Review: Culture matters in communicating the global response to COVID-19

Review: Culture matters in communicating the global response to COVID-19

This commentary proposes a cultural framework for community-engaged global communication responses to COVID-19.

Community engagement requires knowledge of culture in framing COVID-19 messages to reduce collective risks.
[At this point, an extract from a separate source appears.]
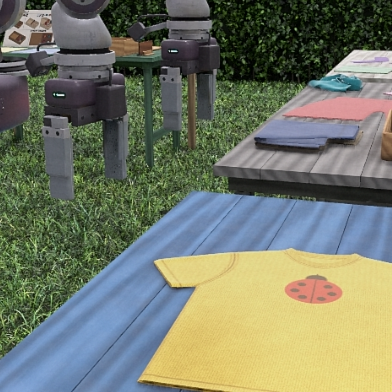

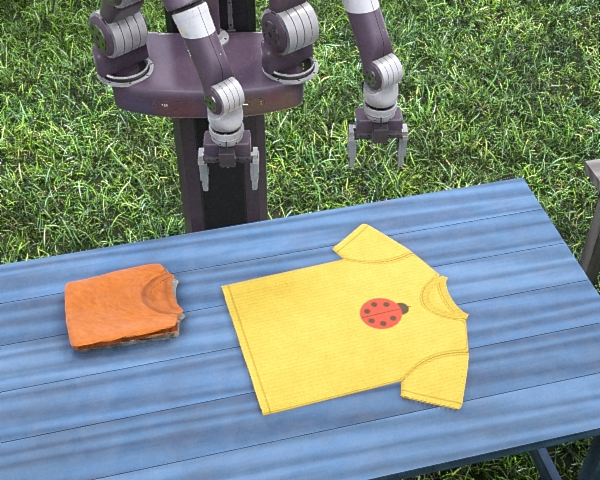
Structural inequity is evident is minority communities nationally and globally and therefore must be considered when encouraging community engagement for collective actions. Although messages about COVID-19 prevention behaviors (e.g., social distancing) may be the same globally, framing strategies differ across cultures and communities (e.g., individualist versus collectivist). The authors argue for using the PEN-3 cultural model developed in 1989 to engage communities in communication about COVID-19 mitigation efforts. The model consists of three domains with three factors that form the acronym PEN:

  • Cultural identity: person, extended family, neighborhood
  • Relationships and expectations: perceptions, enablers, nurturers
  • Cultural empowerment: positive, existential, negative

Using this model, the focus on cultural decision making about the pandemic is about what societal reasoning and rationale are at the foundation of each message and which populations and communities are the intended audience for the tailored messages. Reframing COVID-19 communication messages must include the community has a collective and not just individual decisions.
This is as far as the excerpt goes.